© Petra Öllinger
Erschienen in der Literaturzeitschrift „Literatur im Kleinformat“, St. Wolfgang: Werkraum Abersee, Juli/August 2002.
Ich bitte Sie, wer fährt schon in die Provinz auf Urlaub? Wer fährt heute schon auf Sommerfrische nach, – wohin sagten Sie – Strobl? Nach Strobl am Wolfgangsee, ins Salzkammergut? Dahin, wo die Wolken die Berge küssen? Wo es tagelang regnet, wenn es sich einregnet, und Sie tagelang auf dem Zimmer hocken müssen. Nach dem dritten Tag wundern Sie sich nicht mehr darüber, dass es im Salzkammergut so viele Selbstmörder gibt.

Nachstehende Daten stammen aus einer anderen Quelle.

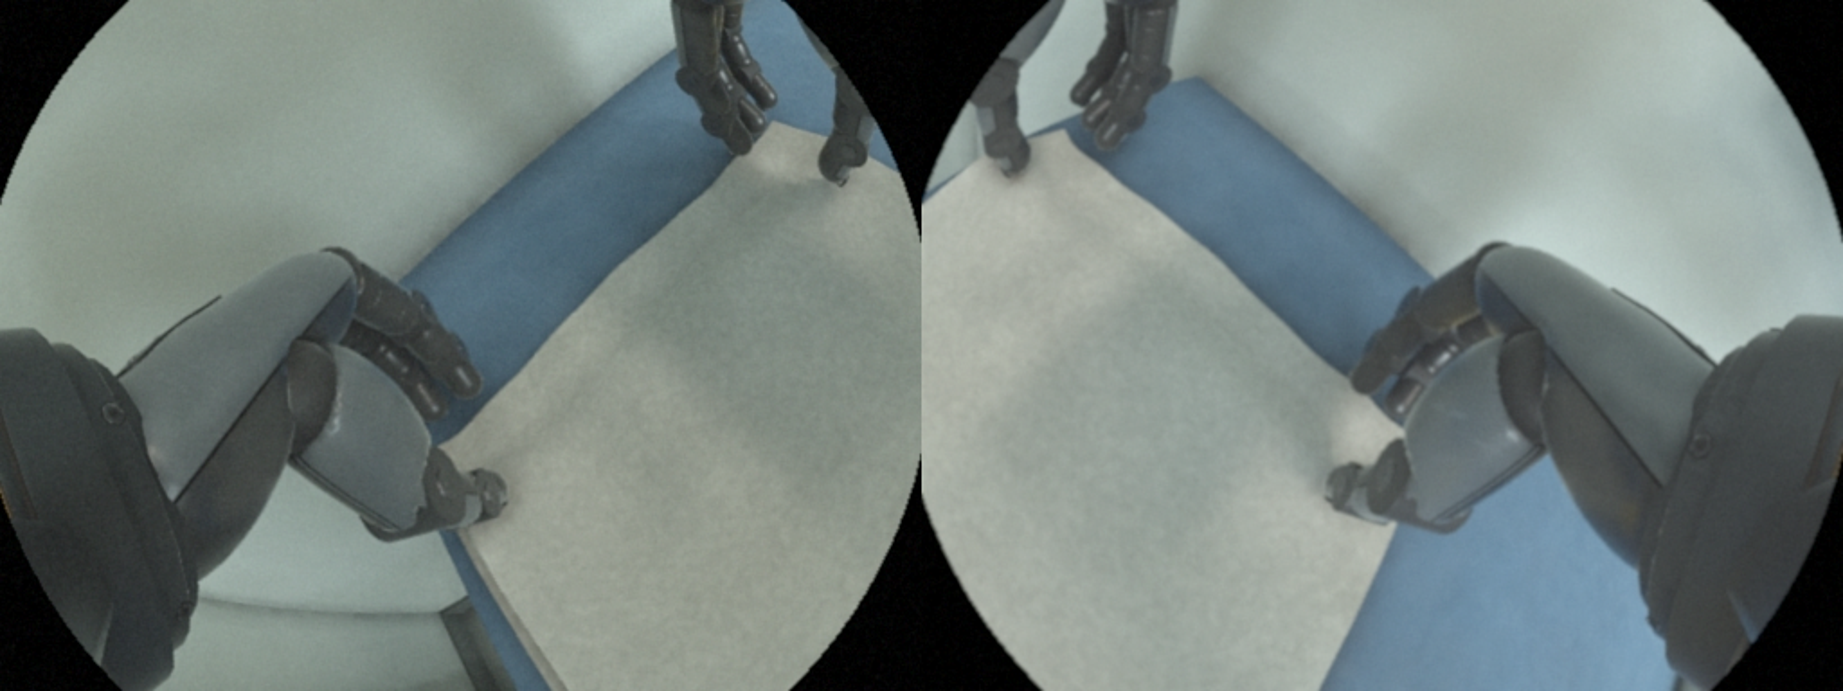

Sogar Ihre Lieblingsbeschäftigung, für die Sie sonst selten Zeit finden, fällt Ihnen auf die Nerven. Spätestens nach dem dritten Tag – garantiert. Und zwar dermaßen auf die Nerven, dass Sie am liebsten alle mitgeschleppten Bücher aus dem Fenster werfen würden: Mann, Remarque, Kaschnitz. Der endlose Regen lässt nicht mehr die Hoffnung aufkommen, jemals wieder während Ihres Aufenthaltes hier trocknen Fußes etwas unternehmen zu können. Und da wollen Sie hinfahren? Kann man da überhaupt etwas erleben, außer den auf Fröhlichkeit und total event getrimmten Wasserskischule-Darbietungen. Oder der Sonntagsmesse? Oder der Fahrt mit einem Schiff über den Wolfgangsee?
Ich habe ja schon viele Regen erlebt. In Irland, wo es eine Minute regnet, oder eine Stunde, oder einen Tag, aber immerhin quetschte sich die Sonne immer wieder durch die Wolken, und ich hatte nie das Gefühl zwischen Bergketten ersticken oder die touristenergebene (scheinheilig traue ich mich ja gar nicht zu sagen) Freundlichkeit der Einheimischen aushalten zu müssen. Oder in Asien, warme, lustige Regentropfen hüpfen in den Straßen auf und ab. Auch wenn der Monsun tagelang auf die Köpfe prasselt, verheißt er immer wieder die Aussicht auf ein menschliches Weiterbestehen nach der Regenzeit.
Hier jedoch schließt jeder Tropfen eine Engstirnigkeit und Hoffnungslosigkeit ein, auch die der Gäste! Der Regen ist unaufhörlich, mal ein leichtes Nieseln, mal ein Nebelreißen, dann wieder dicke, schwere Wassermassen, die einem die Zimmerfenster einzudrücken drohen. Den Bäumen, deren Äste feuchtschwer nach unten hängen, sehen so leidvoll aus, dass man ihnen wünscht, sie könnten sich die Nässe aus dem Nadelfell schütteln. Draußen ist es duster, und Sie müssen mitten am sommerlichen Nachmittag das Licht einschalten. Die Sicht, nervös auf die Berge geheftet, ob sie nicht doch ihre Gipfel feigeben, verschwindet schlussendlich in einem traurigen Grau. Der Blick in die bunte ferne Welt wird Ihnen verwehrt, TV-mediale Ablenkung unmöglich, denn es gibt keinen Fernseher auf Ihrem Zimmer. Nur der mitgebrachte Bücherstapel könnte etwas Abwechslung bringen. Aber die Lust auf 1000seitige Werke ist Ihnen schon längst vergangen. Vielleicht hilft der Kurzausflug in ein örtliches Wirtshaus? Bekanntes wird Ihnen da serviert, Schweinebraten und Schnitzel und Mickey Maus-Teller. Versuchen Sie es aber nicht nach 22 Uhr abends. Die Auswahl beschränkt sich dann auf Würstel oder Toast. Schließlich würgen Sie Ihren Kummer mit einer Sachertorte und einem Häferlkaffee hinunter – das können Sie auch nach 22 Uhr. Wenn sich das regnerische Grau in der Nacht versteckt hat.